Par courrier du 14 octobre 2022, Me B.________ a
renoncé à se déterminer sur le recours, exposant, d'une part, qu'il n'était pas
délié de son secret professionnel et, d'autre part, qu'il ne saisissait pas, au
regard de la motivation du recours, les griefs qui lui étaient adressés.

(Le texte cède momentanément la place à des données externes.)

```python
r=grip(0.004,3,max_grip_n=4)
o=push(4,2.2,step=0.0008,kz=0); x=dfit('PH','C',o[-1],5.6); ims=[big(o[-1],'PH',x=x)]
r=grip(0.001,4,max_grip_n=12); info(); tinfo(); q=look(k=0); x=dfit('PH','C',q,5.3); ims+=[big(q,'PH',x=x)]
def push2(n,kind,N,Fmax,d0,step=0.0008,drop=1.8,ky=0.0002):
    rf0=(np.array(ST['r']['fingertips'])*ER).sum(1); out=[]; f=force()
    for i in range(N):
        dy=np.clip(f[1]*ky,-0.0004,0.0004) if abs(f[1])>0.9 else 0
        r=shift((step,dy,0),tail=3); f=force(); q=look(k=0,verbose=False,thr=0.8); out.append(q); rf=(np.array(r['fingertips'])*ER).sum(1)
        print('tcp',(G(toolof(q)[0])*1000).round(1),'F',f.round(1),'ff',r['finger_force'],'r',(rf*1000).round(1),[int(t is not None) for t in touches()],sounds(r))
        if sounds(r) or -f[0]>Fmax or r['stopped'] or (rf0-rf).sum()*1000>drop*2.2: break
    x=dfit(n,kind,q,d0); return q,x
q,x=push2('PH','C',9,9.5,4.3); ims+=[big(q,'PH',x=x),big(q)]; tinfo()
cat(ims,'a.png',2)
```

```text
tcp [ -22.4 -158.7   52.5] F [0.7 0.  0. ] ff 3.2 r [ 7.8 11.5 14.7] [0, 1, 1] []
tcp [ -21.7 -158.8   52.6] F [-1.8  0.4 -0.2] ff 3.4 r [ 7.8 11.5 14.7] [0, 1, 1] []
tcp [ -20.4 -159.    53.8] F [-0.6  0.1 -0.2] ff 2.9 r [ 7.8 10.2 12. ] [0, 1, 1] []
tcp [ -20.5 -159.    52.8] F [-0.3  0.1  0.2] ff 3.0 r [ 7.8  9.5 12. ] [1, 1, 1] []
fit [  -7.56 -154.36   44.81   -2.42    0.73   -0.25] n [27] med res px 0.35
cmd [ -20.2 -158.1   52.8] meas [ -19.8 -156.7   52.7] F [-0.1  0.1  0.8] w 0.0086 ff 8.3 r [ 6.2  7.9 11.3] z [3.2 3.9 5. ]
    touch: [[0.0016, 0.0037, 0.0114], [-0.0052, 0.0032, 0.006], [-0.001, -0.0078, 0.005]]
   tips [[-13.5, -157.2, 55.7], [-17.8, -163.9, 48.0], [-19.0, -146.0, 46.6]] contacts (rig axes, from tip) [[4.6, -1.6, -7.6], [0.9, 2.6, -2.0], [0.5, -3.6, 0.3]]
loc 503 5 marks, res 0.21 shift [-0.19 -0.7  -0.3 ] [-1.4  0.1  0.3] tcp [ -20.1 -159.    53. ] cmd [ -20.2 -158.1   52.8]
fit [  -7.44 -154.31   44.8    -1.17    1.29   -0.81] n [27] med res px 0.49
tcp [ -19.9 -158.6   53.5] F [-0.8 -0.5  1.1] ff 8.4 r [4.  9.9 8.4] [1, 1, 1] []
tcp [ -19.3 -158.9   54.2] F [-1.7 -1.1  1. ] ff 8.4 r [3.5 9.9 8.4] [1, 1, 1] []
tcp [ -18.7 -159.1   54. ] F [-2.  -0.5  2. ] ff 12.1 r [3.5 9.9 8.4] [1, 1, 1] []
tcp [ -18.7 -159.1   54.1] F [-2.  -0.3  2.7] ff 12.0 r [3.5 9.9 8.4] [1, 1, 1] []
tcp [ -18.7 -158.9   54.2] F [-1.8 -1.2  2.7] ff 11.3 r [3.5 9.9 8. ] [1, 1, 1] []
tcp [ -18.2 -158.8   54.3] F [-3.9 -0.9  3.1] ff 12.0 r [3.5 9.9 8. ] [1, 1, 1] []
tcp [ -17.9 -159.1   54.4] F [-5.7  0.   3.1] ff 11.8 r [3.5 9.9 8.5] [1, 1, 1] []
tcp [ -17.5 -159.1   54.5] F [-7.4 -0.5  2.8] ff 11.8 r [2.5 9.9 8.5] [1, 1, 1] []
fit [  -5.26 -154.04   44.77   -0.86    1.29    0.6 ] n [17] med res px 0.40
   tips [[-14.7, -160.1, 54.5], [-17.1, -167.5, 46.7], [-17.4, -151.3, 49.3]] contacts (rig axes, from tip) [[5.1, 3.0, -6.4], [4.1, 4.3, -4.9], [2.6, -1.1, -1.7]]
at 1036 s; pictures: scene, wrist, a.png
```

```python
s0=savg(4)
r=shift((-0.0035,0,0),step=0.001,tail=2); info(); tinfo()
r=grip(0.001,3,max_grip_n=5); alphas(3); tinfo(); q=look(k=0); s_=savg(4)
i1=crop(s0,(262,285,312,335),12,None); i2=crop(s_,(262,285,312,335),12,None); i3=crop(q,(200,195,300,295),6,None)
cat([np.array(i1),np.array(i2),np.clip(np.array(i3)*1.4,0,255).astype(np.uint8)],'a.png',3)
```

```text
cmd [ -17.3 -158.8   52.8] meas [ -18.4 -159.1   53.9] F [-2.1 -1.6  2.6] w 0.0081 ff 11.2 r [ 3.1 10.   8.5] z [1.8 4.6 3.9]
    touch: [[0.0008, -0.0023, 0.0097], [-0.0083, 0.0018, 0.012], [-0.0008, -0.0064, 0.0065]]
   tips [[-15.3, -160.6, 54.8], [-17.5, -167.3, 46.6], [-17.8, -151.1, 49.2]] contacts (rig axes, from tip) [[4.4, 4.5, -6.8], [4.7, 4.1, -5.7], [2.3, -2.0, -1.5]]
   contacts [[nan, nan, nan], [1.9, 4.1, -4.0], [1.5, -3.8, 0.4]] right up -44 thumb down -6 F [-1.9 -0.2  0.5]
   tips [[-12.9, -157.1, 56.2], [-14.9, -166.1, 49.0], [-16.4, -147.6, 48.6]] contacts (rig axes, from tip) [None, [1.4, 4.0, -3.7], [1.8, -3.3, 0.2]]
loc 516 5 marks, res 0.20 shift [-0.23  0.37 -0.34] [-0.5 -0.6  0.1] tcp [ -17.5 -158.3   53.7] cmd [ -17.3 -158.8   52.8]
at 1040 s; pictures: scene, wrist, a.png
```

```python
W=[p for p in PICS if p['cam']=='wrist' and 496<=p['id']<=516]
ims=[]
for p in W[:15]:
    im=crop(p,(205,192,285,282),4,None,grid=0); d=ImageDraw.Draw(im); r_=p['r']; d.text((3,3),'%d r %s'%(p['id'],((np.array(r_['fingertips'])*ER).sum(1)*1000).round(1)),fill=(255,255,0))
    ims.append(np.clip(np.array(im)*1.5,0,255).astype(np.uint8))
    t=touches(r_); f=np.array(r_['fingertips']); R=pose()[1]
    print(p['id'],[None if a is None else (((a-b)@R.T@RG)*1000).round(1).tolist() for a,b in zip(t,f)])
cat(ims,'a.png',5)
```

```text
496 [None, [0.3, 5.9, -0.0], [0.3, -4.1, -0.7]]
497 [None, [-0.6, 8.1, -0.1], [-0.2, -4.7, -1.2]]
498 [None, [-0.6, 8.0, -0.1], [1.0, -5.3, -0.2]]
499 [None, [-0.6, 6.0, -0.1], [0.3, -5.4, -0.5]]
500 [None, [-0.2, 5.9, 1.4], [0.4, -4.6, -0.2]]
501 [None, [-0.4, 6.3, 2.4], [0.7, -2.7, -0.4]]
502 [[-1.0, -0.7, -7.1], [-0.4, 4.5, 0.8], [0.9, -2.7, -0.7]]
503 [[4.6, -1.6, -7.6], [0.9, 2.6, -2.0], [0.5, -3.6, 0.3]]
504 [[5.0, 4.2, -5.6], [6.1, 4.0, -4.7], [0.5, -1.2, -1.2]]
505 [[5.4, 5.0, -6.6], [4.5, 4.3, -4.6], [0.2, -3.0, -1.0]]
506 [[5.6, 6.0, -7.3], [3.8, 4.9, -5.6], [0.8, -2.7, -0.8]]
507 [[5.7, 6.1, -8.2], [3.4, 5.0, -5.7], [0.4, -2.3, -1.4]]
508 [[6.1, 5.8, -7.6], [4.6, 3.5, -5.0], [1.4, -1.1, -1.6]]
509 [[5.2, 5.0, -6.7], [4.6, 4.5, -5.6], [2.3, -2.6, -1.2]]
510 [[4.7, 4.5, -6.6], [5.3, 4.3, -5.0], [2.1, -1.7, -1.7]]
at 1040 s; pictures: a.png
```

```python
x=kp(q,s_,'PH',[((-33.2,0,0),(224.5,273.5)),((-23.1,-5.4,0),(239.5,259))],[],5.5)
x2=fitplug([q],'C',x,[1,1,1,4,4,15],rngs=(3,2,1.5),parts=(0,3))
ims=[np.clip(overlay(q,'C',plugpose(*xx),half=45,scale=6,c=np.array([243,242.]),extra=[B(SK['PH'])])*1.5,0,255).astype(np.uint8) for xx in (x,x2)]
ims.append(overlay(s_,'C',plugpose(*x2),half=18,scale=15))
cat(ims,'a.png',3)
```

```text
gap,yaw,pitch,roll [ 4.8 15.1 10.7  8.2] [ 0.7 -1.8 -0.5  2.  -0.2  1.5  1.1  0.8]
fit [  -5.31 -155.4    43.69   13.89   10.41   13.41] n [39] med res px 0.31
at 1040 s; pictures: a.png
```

Les 19, 31 octobre, 18 décembre 2022 et 6 janvier
2023, le recourant a complété son recours.
Considérant en droit:
1.
Le Tribunal cantonal examine d'office la recevabilité des recours qui
lui sont soumis.
a) Aux termes de l'art. 75 al. 1 de la loi vaudoise
du 28 octobre 2008 sur la procédure administrative (LPA-VD; BLV 173.36), a
qualité pour former un recours toute personne physique ou morale ayant pris
part à la procédure devant l'autorité précédente ou ayant été privée de la
possibilité de le faire, qui est atteinte par la décision attaquée et qui
dispose d'un intérêt digne de protection à ce qu'elle soit annulée ou modifiée
(let. a), ainsi que toute autre personne ou autorité qu'une loi autorise à
recourir (let. b).
b) L'art. 13 al. 2 LPA-VD prévoit qu'en procédure
administrative vaudoise, le dénonciateur n'a pas qualité de partie sauf
disposition expresse contraire. S'agissant de la procédure disciplinaire devant
la Chambre des avocats (art. 55 ss de la loi vaudoise du 9 juin 2015 sur la
profession d'avocat [LPAv; BLV 177.11]), il ne se trouve pas dans la loi
cantonale une règle qui conférerait la qualité de partie au dénonciateur (si la
dénonciation n'est pas manifestement mal fondée et qu'une enquête disciplinaire
est ouverte, le dénonciateur doit être entendu par l'enquêteur [art. 57 al. 2
LPAv], mais cela ne signifie pas qu'il a la qualité de partie). Quoi qu'il en
soit, la qualité de partie à la procédure de première instance est nécessaire
mais pas suffisante pour se voir reconnaître la qualité pour recourir; les
conditions posées par l'art. 75 al. 1 let. a LPA-VD sont en effet cumulatives.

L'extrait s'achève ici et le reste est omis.